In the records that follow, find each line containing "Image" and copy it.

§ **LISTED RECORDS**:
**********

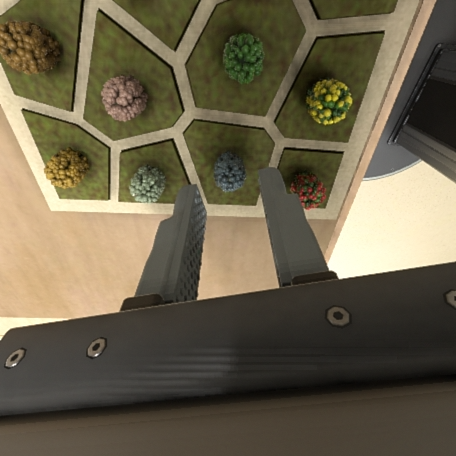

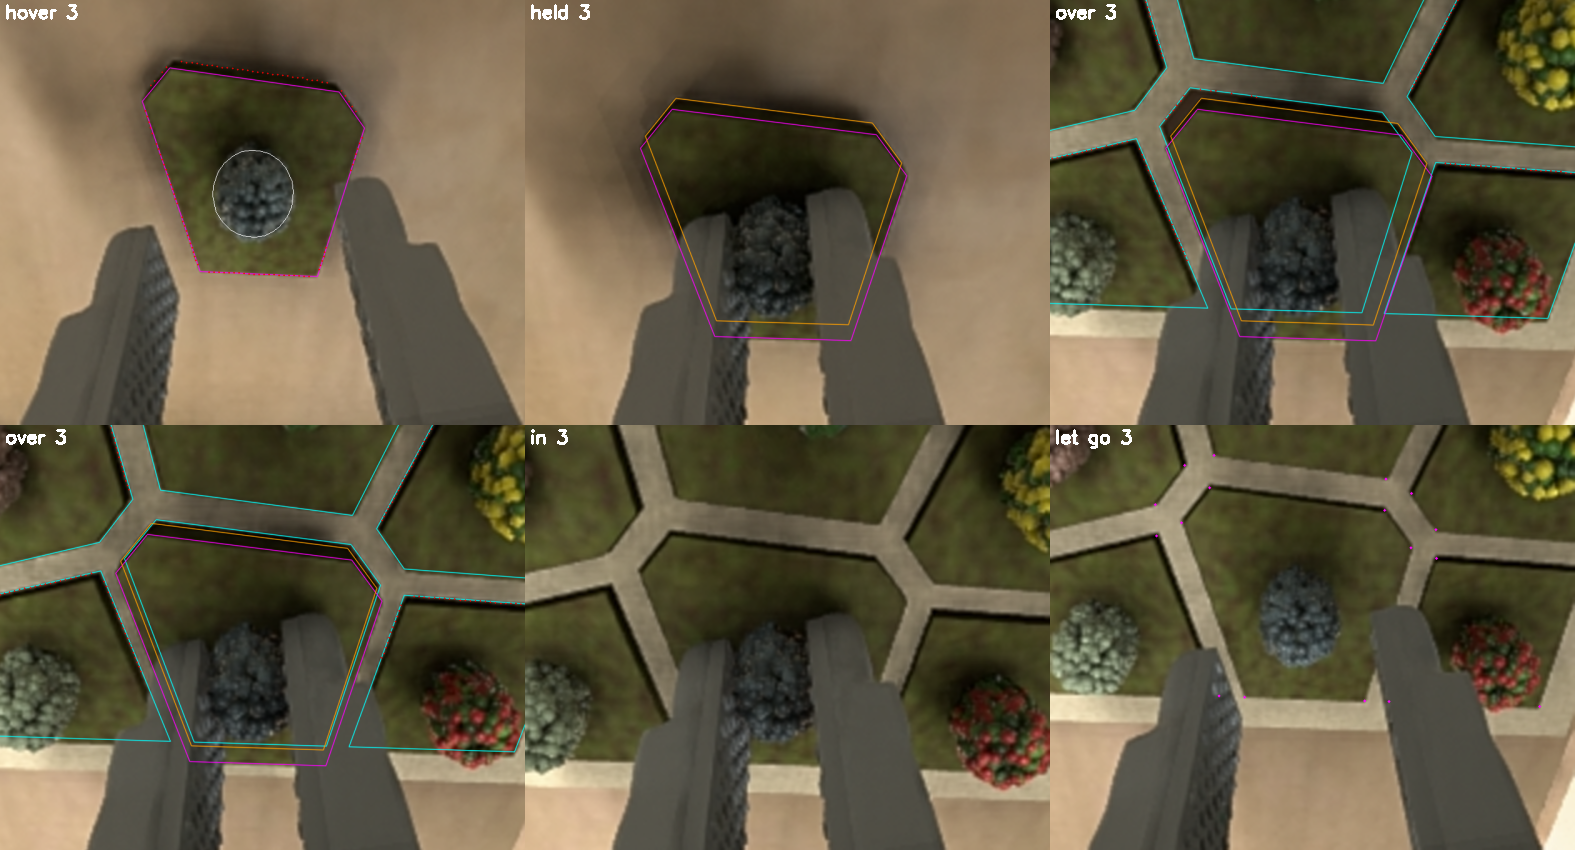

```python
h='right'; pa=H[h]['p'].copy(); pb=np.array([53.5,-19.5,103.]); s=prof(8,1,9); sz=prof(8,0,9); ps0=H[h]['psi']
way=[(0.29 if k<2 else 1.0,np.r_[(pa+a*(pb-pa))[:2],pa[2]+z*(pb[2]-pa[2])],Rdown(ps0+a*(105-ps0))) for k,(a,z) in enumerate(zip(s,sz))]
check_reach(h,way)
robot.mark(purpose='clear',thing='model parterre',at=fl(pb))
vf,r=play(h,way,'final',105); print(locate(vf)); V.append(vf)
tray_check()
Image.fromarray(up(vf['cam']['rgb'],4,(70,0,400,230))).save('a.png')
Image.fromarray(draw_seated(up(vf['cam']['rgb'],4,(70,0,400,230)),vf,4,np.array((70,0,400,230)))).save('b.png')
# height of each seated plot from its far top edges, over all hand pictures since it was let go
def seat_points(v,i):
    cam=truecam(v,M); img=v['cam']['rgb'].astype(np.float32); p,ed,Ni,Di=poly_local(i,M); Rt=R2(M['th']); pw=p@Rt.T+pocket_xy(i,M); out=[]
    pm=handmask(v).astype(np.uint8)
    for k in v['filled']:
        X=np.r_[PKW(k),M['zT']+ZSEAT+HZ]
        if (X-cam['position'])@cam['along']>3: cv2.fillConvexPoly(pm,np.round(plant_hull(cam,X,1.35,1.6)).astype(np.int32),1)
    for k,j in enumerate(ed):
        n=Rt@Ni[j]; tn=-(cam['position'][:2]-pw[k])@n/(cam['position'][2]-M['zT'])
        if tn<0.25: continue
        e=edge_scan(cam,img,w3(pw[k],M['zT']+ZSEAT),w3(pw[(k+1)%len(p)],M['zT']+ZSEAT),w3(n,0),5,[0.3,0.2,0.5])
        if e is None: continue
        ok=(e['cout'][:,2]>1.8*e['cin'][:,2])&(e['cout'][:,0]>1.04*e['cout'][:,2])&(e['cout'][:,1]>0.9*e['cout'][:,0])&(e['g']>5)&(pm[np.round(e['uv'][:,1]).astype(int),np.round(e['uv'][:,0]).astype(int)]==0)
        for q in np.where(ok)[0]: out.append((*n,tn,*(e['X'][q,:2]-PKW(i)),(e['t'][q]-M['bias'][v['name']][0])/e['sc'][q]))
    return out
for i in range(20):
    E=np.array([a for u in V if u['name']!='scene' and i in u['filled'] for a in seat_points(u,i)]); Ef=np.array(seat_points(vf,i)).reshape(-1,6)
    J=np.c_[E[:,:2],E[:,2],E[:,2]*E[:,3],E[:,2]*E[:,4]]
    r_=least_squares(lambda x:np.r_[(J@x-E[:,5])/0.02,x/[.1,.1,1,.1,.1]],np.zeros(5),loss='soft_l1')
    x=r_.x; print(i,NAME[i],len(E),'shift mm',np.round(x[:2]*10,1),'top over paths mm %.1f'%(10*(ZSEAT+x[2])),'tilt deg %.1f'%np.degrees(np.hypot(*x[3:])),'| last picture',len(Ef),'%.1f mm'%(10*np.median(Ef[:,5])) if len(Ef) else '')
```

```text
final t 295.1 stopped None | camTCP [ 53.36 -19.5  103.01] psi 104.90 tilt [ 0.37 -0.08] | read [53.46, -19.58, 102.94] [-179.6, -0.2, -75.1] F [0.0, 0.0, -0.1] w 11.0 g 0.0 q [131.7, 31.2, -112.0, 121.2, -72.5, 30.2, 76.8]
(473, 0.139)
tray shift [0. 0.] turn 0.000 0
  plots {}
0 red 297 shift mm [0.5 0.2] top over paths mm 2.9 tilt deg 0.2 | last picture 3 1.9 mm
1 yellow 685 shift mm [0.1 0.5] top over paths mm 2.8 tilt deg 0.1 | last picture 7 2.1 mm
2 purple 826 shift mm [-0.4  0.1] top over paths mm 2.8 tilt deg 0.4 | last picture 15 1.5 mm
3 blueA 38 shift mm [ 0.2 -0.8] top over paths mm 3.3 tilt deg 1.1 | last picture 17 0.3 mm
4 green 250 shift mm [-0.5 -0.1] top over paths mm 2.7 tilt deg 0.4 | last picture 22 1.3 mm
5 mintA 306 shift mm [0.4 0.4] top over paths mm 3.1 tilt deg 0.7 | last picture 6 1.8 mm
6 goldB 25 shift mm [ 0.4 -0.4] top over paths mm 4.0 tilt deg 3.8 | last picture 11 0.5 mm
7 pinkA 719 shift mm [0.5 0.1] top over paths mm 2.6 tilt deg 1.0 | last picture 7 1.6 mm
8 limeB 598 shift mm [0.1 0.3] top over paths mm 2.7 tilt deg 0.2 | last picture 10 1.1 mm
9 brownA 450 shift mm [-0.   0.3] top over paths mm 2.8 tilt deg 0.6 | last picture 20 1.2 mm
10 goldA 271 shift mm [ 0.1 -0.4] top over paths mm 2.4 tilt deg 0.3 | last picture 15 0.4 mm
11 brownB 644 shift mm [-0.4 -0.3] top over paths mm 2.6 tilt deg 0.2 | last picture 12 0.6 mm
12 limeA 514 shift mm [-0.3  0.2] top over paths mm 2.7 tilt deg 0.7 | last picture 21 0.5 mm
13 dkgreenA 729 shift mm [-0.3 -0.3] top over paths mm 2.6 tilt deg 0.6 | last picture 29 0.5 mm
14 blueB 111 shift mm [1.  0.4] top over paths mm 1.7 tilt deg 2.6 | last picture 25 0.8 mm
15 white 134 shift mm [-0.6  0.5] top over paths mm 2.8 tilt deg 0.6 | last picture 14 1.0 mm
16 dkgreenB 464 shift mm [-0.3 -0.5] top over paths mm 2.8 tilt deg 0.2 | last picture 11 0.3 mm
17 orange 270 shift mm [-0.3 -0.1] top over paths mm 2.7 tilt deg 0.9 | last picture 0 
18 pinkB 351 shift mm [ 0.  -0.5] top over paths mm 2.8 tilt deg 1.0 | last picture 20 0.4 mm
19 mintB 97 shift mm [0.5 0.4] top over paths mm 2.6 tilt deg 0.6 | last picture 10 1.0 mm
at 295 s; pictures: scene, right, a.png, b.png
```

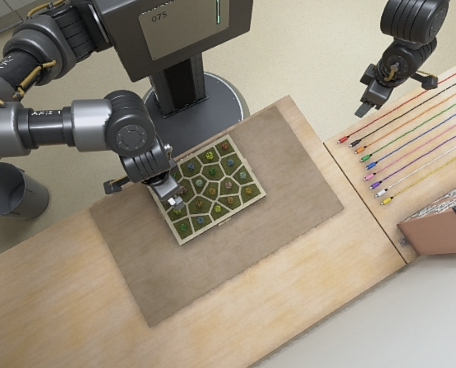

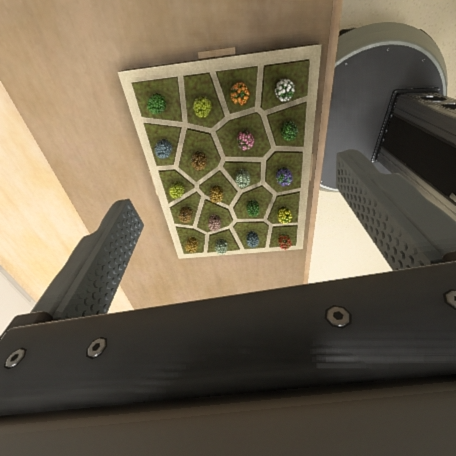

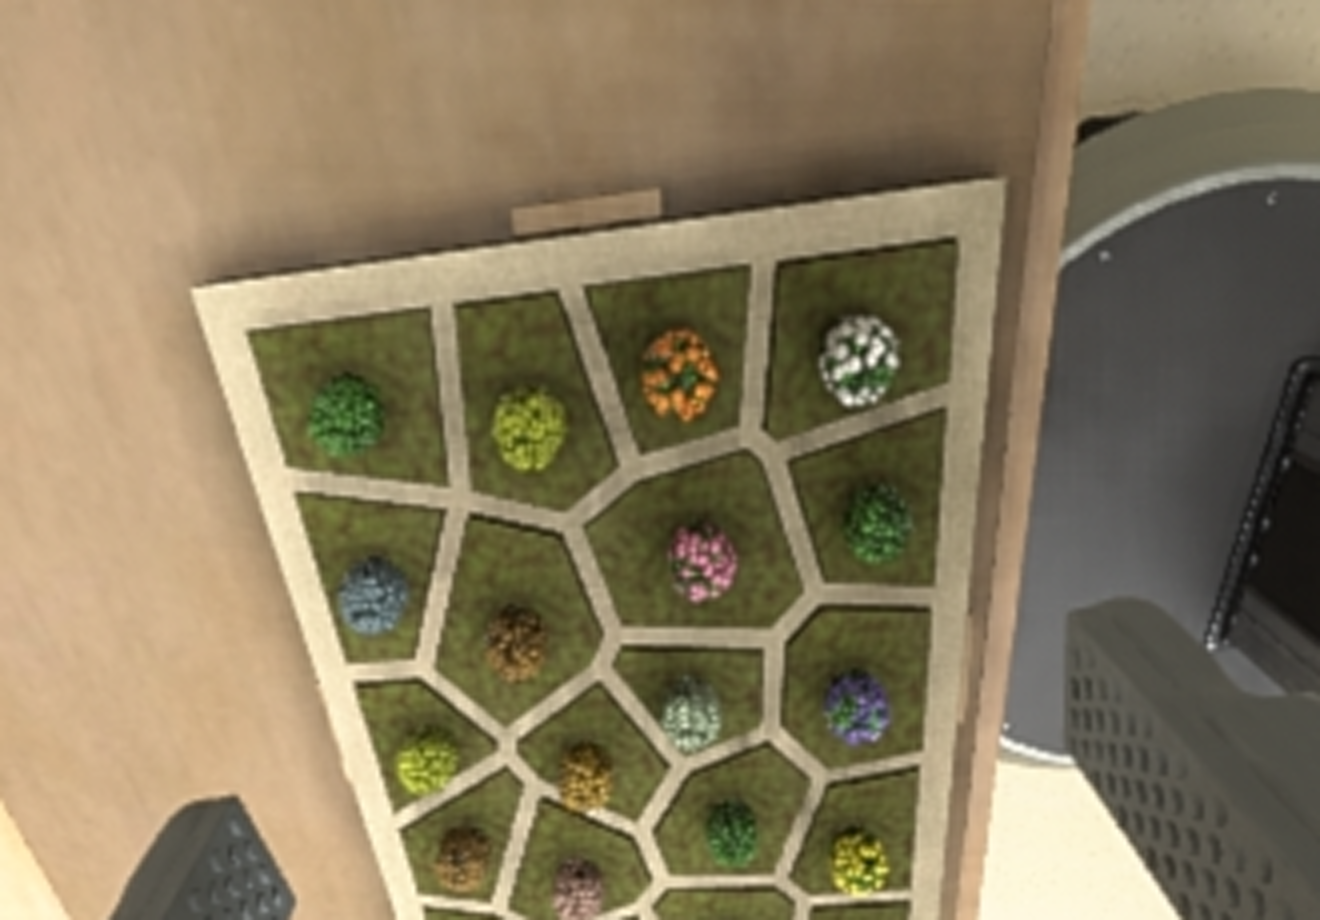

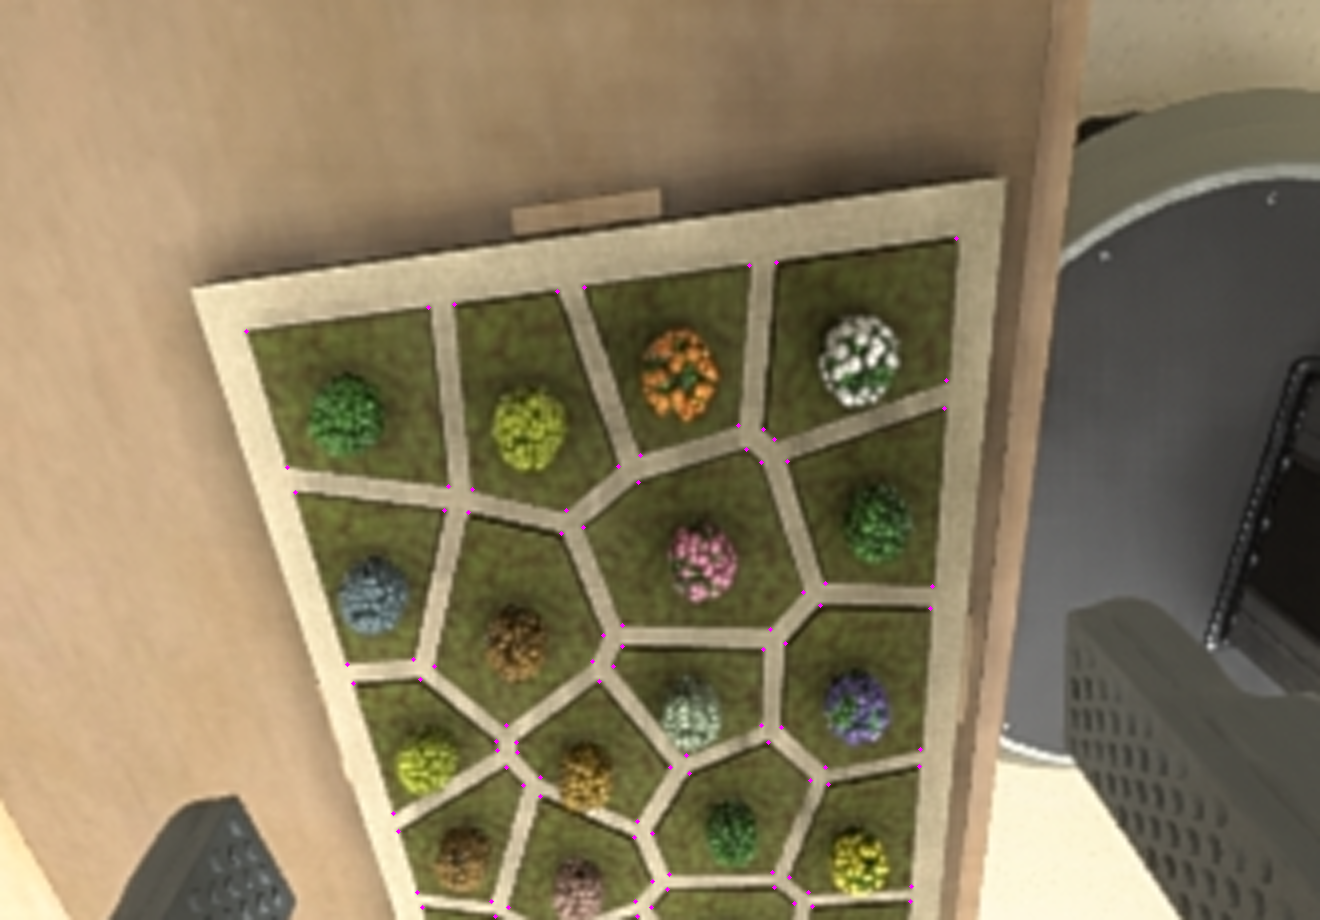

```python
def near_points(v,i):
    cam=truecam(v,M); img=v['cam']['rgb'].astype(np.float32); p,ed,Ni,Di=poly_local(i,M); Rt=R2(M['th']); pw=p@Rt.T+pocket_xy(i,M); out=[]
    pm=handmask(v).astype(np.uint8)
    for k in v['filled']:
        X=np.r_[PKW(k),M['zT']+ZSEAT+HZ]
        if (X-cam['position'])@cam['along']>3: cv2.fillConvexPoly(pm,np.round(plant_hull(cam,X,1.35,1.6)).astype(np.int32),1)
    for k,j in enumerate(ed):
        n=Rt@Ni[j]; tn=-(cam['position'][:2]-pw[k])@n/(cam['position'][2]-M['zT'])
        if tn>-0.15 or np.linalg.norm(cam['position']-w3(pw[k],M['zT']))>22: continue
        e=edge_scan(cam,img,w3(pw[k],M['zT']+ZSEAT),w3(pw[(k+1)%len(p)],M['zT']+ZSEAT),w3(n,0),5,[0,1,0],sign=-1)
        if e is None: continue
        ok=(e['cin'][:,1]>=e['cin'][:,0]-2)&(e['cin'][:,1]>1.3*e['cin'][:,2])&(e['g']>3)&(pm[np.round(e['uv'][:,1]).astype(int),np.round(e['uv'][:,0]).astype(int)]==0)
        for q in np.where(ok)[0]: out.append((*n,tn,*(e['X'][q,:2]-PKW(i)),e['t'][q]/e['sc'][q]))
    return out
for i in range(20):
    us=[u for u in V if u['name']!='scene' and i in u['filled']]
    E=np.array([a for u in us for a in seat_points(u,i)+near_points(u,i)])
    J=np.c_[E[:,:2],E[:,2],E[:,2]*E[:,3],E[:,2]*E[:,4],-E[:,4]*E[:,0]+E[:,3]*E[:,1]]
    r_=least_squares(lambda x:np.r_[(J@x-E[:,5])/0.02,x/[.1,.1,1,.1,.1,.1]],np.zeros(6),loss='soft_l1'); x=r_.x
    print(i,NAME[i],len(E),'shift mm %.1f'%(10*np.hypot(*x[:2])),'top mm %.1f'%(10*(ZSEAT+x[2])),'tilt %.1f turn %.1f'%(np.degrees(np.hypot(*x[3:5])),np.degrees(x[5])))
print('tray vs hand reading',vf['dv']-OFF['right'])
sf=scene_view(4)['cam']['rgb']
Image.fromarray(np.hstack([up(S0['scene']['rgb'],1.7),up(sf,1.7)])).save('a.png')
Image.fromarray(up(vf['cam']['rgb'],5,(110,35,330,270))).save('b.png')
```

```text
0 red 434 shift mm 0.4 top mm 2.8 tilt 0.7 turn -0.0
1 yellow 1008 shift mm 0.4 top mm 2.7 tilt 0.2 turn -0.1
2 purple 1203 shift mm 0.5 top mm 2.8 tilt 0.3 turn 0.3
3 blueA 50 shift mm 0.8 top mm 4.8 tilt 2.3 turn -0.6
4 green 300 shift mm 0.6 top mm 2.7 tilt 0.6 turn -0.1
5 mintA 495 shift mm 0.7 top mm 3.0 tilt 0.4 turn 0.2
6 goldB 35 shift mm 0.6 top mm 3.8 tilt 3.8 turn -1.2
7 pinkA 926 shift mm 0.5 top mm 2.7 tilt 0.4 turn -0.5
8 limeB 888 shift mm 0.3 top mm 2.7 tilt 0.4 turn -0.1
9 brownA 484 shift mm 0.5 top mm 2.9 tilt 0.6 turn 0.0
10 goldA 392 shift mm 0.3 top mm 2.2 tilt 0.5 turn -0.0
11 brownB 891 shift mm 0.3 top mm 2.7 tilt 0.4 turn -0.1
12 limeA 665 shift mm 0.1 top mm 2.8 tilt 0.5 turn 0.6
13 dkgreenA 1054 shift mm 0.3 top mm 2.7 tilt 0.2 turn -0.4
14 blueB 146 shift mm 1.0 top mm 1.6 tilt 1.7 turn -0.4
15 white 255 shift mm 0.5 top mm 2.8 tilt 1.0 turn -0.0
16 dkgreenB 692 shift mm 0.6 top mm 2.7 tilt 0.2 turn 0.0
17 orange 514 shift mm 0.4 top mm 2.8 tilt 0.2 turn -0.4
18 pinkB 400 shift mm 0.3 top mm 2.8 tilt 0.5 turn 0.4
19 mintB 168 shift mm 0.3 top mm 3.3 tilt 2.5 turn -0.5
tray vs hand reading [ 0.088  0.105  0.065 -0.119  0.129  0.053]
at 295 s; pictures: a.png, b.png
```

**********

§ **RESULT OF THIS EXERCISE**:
Image.fromarray(up(vf['cam']['rgb'],4,(70,0,400,230))).save('a.png')
Image.fromarray(draw_seated(up(vf['cam']['rgb'],4,(70,0,400,230)),vf,4,np.array((70,0,400,230)))).save('b.png')
Image.fromarray(np.hstack([up(S0['scene']['rgb'],1.7),up(sf,1.7)])).save('a.png')
Image.fromarray(up(vf['cam']['rgb'],5,(110,35,330,270))).save('b.png')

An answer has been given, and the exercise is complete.